La jeune femme s’écarte pour les laisser passer. Face à un canapé brunâtre où est assis l’aîné de Tina, les deux mains accrochées à un biberon, une table basse disparaît sous les boîtes de soda, des hochets et des assiettes mêlant mégots et restes de nourriture. Un téléviseur géant posé à terre diffuse un dessin animé. Norma et Diego se regardent : ils viennent d’arriver à la même conclusion. Sur le comptoir de la cuisine, deux bières récemment sorties du frigo, à en croire la condensation qui perle sur les bouteilles, trahissent la présence d’un tiers. Les deux policiers ont dégainé leur Beretta et se dirigent vers le fond du logement. Diego assène trois coups du poing sur la porte de la chambre.

« Police ! Monsieur Daly, nous savons que vous êtes là. Sortez et tout ira bien.

—  Il y a des enfants ici, continue Norma. Pensez à eux… »

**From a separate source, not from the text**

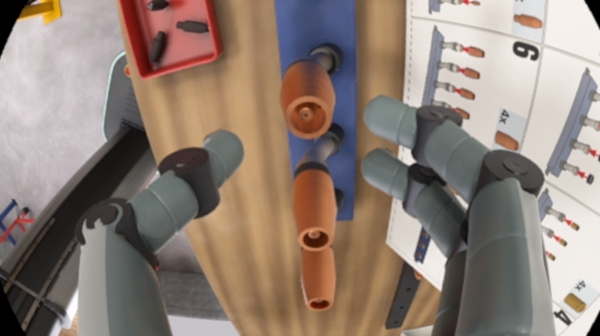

Le garçonnet du canapé a rejoint sa mère et presse son visage contre sa cuisse. Un intermède publicitaire, à la télévision, emplit la pièce de sa musique pompeuse tandis que le bouton de la porte pivote, centimètre par centimètre. Diego, qui a reculé, pointe l’arme vers l’embrasure sombre :

« Les mains sur la tête ! »

Trois secondes passent, et le bout d’un pied apparaît, en bas, qui écarte doucement le battant. David Daly porte un t-shirt gris sale que sa posture fait remonter, dévoilant une panse épaisse et velue. Norma reconnaît dans son regard le dépit du criminel qui sait qu’il retournera derrière les barreaux. Mais la nuque recourbée de l’homme s’est tendue tout d’un coup et une exclamation échappe à sa bouche grande ouverte. Tapi sous le comptoir qui sépare le coin cuisine du minuscule séjour, un homme a bondi sur la jeune mère et la tient d’un bras passé autour de son cou, le canon d’un revolver appuyé contre sa tempe.

«  Les deux flingues par terre ! » exige Duane Daly.

Puis, d’une voix plus douce, au garçonnet qui pleure en silence :

« Allez bonhomme, va t’asseoir sur le canapé… »

Norma Salvatore dépose lentement à terre le pistolet qu’elle tient par le canon tandis que son partenaire s’agenouille et fait glisser le sien sur le linoléum. L’homme l’intercepte du pied avant de repousser brutalement son otage et le bébé blotti contre sa poitrine dans la direction de Norma. Au moment où il se penche pour ramasser les armes, une détonation retentit dans la pièce. La position de Diego est parfaite, deux bras rejoints, jambes fléchies. C’était un exercice de l’école de police. Certains de leurs collègues emportaient même un troisième pistolet, au cas où le second, que Diego avait tiré d’un étui suspendu contre son flanc, viendrait à s’enrayer.